These charging sources lend themselves to planning in whole days because they are either ON or OFF, available or unavailable:

  • shore power charging with a converter or other charger
  • no field charging at all (charging at home only, no charging over weekend outings)

example

Joe Campervan requires 1,000Wh (1kWh) per day. He will fully charge his bank at home before leaving on a 2-day campout.

  • his total requirements are 2,000Wh (2 days x 1,000Wh).
  • the bank capacity required depends on the usable capacity percentage of his chosen battery chemistry, ~50% for lead and ~80% for lithium
    • lead: 2,000Wh / 0.5 = 4,000Wh of capacity required. At 12v nominal this would mean a ~333Ah bank.
    • lithium: 2,000Wh / 0.8 = 2,500Wh of capacity required. At 12.8v nominal this would mean a ~195Ah bank.

If he is on shore power at an RV park for one of those days then (from a power perspective) his off-grid is only 1 day, so his total requirements and required capacity is halved. This is true because shore power is effectively limitless; you are not offgrid.

thinking in fractional days

Solar and alternator charging are different.

alternator

Alternator charging is a bit more arithmetically complex because it involves both time the engine is running and the bank's current acceptance in Amps from the alternator. Let's assume Joe is driving 1 hour per day and is running a a 30A DC-DC charger to charge his Li bank. The DC-DC will produce ~400Wh of charging daily1). So now the bank only has to cover 1,200Wh on the outing rather than the whole 2,000Wh. (2,000Wh - (2 days x 400Wh charging)). So now he only needs ~117Ah of Li (1,200Wh / 0.8 usable / 12.8v nominal).

solar

; in any given 24hr period the setup will make at least //some// power no matter the conditions or actions of the owner.

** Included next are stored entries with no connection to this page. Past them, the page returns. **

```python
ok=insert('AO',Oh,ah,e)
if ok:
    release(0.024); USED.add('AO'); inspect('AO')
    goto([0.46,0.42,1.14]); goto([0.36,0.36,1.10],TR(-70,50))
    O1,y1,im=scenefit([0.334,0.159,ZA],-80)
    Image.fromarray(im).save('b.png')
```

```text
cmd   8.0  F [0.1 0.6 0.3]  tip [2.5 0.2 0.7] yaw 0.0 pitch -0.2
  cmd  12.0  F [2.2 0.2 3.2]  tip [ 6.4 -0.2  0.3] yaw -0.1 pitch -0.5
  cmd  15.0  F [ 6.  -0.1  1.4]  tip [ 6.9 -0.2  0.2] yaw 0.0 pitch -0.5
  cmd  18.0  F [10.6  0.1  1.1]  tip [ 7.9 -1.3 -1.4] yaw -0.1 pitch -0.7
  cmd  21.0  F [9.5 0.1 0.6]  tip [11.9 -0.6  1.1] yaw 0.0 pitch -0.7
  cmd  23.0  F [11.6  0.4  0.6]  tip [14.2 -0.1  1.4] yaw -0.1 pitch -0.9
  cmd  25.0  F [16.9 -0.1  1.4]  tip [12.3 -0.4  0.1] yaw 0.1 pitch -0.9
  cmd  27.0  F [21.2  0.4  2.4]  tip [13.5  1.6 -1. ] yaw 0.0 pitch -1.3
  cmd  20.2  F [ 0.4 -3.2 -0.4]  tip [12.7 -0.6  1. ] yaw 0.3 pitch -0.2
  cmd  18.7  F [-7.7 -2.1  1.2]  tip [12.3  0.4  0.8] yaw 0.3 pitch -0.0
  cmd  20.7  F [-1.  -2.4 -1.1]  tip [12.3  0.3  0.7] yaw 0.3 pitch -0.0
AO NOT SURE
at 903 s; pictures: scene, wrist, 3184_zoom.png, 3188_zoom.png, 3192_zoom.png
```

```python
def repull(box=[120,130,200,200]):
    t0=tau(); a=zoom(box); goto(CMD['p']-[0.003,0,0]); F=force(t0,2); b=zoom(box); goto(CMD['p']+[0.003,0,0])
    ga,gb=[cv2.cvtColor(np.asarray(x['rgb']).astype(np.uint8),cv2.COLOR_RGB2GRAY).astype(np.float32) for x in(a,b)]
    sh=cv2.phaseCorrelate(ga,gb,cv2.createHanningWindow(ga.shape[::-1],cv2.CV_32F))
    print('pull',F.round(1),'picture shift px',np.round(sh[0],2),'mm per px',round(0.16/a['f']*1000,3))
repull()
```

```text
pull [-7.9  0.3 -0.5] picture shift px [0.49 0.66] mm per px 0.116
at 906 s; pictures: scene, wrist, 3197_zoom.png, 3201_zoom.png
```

  • on average, the setup will make the power your wattage and insolation models predict
  • on clear, sunny days you will exceed the average2)
  • on overcast days you might get 1/3rd your average harvest

Solar harvest is highly variable based on time of year and geographical location.

example

economic factors

The decision between larger bank vs smaller bank + field charging is up to Joe. The frequency and duration of his outings will affect the cost/benefit analysis.

If his requirements are modest and outings are short and infrequent he might buy enough Wh to make it through his campouts with zero charging.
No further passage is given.